This coming spring semester’s Penn IUR’s credit-bearing Undergraduate Urban Research Colloquium (UURC) is accepting applications from undergraduate students interested in engaging in hands-on urban-focused research under the tutelage of mentors drawn from the faculty and advanced PhD candidates throughout the university. The program sponsors up to ten research projects each spring, with grant funds of up to $2,000 available to support travel, materials, or ongoing work in the summer related to new and/or existing research efforts. Students from each of the University’s undergraduate schools (Arts and Sciences, Engineering and Applied Science, Nursing, and Wharton) and faculty and doctoral students from across the University’s 12 schools are eligible to participate. The deadline to apply for the Spring 2022 cohort is December 15. To learn more about, past participants’ work, and for instructions on applying, click here.
The UURC, co-listed by Weitzman School’s Department of City and Regional Planning and the SAS’s Urban Studies Program, combines classroom activities with research. It supports pairs of individual undergraduate students and their mentors who pursue a project they identify together. Each semester, the students meet in a weekly seminar where they learn how to design a research project, and methods of collecting, analyzing, and presenting both quantitative and qualitative data. Each session, faculty from different schools visit the class to introduce students to a variety of ways to conduct urban-centered research.
“I found this course extremely valuable,” said Trae Jordan, who participated in the Spring 2020 program in his senior year while pursuing a B.S. in Economics from The Wharton School. “UURC helped me to better understand the importance of understanding how to read research papers and how to apply research findings to real-world solutions.” Jordan—who studied equity in disaster risk management in Kansas City and Miami (his poster presentation and presentation slides are available on the Penn IUR website) with mentor Sam Geldin, doctoral candidate in City and Regional Planning, Weitzman School of Design and Penn IUR Affiliated Doctoral Student—subsequently enrolled in Penn’s Master of City Planning program, Weitzman School of Design.
Undergraduate Trae Jordan, left, and doctoral candidate Sam Geldin, right collaborated on research into equity in disaster risk management in Kansas City and Miami.

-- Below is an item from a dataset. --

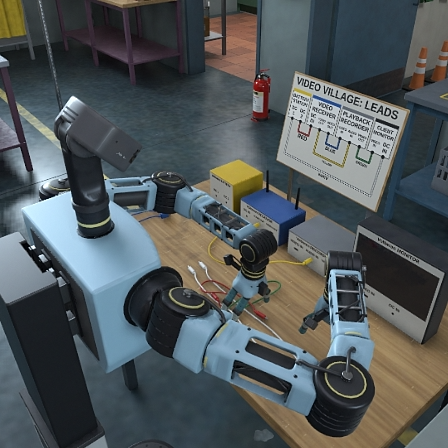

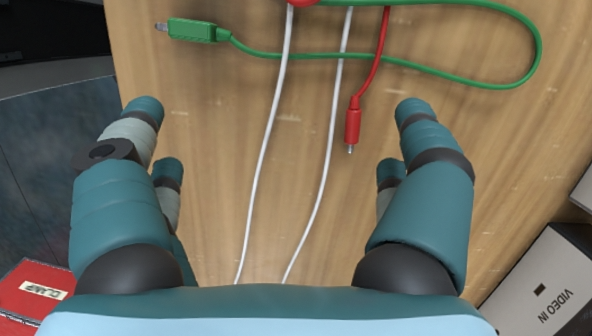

While a member of the Spring 2021 cohort, Adam Goudjil researched, with mentor Mary Rocco, Term Assistant Professor of Urban Studies, Barnard College and Penn IUR Emerging Scholar, the impact philanthropies have on revitalizing small legacy cities. Goudjil, who participated in UURC as a sophomore majoring in Urban Studies, was accepted into this year’s Penn IUR Fellows in Urban Leadership program, which engages a small cohort of selected undergraduates with high-level local, regional, and national leaders drawn from government, business, and civil society to discuss decision-making in urban places. “Because of my experience in UURC, I felt like I was ready to actively be a part of the Fellows program,” he said. “If you’re an undergraduate reading this, I can’t encourage you enough to [apply to UURC.]”
Undergraduate Adam Goudjil, left, worked with Term Assistant Professor of Urban Studies at Barnard College Mary Rocco, right, to research the impact philanthropies have on revitalizing small legacy cities.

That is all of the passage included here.